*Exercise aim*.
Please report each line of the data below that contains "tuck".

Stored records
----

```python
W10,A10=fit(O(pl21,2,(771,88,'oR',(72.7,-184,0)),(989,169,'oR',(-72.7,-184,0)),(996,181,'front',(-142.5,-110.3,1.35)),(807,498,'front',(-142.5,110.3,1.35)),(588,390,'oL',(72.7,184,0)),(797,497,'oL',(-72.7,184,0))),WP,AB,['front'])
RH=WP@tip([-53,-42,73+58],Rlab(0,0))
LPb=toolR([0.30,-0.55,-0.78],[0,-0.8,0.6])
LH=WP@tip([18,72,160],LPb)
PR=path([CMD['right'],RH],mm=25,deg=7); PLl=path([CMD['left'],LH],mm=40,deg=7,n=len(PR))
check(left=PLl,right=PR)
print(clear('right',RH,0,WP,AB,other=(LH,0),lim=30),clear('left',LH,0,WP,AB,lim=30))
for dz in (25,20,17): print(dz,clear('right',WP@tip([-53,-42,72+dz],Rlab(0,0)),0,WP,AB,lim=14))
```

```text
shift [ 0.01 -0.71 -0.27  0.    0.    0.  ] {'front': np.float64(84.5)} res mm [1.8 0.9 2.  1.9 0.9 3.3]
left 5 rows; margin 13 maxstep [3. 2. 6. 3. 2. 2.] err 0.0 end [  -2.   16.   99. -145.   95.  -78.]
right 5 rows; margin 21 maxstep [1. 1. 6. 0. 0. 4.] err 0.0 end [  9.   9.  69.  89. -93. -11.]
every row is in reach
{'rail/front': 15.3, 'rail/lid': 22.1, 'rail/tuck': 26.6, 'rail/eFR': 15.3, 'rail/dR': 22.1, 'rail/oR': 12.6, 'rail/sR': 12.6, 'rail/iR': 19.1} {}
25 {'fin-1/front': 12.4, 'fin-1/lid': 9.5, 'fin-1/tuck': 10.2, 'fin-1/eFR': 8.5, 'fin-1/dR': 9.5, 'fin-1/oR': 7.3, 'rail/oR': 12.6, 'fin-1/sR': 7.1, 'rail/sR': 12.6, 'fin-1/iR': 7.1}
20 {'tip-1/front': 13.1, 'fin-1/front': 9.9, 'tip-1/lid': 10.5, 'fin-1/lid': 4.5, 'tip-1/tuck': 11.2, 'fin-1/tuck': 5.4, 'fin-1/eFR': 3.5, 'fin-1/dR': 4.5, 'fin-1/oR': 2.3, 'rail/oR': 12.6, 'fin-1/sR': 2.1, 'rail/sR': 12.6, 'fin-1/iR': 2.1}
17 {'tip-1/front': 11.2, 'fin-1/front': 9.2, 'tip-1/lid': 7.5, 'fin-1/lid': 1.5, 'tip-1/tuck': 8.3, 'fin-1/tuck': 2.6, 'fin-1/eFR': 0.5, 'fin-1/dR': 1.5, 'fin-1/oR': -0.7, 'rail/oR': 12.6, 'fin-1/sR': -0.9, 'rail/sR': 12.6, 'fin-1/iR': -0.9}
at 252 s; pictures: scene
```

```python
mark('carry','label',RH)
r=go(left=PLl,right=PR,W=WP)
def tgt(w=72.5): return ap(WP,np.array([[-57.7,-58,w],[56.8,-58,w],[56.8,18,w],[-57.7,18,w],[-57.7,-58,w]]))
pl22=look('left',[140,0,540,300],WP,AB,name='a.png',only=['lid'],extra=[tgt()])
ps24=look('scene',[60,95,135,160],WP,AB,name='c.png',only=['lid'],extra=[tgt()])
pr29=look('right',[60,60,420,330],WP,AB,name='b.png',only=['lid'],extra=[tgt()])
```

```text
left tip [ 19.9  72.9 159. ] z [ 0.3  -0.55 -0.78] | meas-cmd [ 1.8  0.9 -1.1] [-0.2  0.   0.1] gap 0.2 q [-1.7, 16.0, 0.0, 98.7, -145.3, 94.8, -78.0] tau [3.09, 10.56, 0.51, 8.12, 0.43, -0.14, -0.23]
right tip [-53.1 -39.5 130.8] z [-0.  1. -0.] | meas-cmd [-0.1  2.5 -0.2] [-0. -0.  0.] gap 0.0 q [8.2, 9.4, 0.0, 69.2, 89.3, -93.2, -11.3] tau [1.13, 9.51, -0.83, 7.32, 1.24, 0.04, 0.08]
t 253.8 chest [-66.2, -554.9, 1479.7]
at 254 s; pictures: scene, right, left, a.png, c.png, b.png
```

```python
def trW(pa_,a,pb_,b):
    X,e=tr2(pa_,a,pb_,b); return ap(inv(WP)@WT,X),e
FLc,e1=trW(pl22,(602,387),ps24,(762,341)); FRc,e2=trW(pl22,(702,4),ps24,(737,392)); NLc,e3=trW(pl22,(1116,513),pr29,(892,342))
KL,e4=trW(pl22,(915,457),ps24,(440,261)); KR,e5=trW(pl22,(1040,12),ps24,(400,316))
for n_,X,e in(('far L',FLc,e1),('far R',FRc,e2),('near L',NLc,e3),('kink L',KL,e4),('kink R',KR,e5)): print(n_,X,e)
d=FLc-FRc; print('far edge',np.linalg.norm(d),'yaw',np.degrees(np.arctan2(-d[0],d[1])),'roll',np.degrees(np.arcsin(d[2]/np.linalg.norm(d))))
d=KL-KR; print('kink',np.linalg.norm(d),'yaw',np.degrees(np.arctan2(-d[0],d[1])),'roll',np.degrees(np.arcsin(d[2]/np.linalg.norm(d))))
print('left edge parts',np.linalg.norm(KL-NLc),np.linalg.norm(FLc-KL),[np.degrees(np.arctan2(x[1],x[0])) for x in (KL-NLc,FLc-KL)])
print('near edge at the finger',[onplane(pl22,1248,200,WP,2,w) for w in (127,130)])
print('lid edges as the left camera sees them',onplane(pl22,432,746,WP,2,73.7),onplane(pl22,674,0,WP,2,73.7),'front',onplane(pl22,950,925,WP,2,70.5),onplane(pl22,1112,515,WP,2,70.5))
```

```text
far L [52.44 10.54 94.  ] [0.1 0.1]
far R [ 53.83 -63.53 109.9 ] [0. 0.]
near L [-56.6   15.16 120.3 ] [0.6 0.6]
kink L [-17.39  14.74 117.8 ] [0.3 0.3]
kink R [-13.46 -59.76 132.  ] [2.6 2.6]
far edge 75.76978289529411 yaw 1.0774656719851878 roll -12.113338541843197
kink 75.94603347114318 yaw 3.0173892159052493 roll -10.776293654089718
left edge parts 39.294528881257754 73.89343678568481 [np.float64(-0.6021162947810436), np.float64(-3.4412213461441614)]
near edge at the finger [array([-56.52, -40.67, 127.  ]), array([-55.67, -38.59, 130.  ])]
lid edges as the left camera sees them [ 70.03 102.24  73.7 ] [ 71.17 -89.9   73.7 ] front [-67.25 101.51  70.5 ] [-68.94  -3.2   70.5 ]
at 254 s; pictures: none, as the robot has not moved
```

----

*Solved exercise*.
{'rail/front': 15.3, 'rail/lid': 22.1, 'rail/tuck': 26.6, 'rail/eFR': 15.3, 'rail/dR': 22.1, 'rail/oR': 12.6, 'rail/sR': 12.6, 'rail/iR': 19.1} {}
25 {'fin-1/front': 12.4, 'fin-1/lid': 9.5, 'fin-1/tuck': 10.2, 'fin-1/eFR': 8.5, 'fin-1/dR': 9.5, 'fin-1/oR': 7.3, 'rail/oR': 12.6, 'fin-1/sR': 7.1, 'rail/sR': 12.6, 'fin-1/iR': 7.1}
20 {'tip-1/front': 13.1, 'fin-1/front': 9.9, 'tip-1/lid': 10.5, 'fin-1/lid': 4.5, 'tip-1/tuck': 11.2, 'fin-1/tuck': 5.4, 'fin-1/eFR': 3.5, 'fin-1/dR': 4.5, 'fin-1/oR': 2.3, 'rail/oR': 12.6, 'fin-1/sR': 2.1, 'rail/sR': 12.6, 'fin-1/iR': 2.1}
17 {'tip-1/front': 11.2, 'fin-1/front': 9.2, 'tip-1/lid': 7.5, 'fin-1/lid': 1.5, 'tip-1/tuck': 8.3, 'fin-1/tuck': 2.6, 'fin-1/eFR': 0.5, 'fin-1/dR': 1.5, 'fin-1/oR': -0.7, 'rail/oR': 12.6, 'fin-1/sR': -0.9, 'rail/sR': 12.6, 'fin-1/iR': -0.9}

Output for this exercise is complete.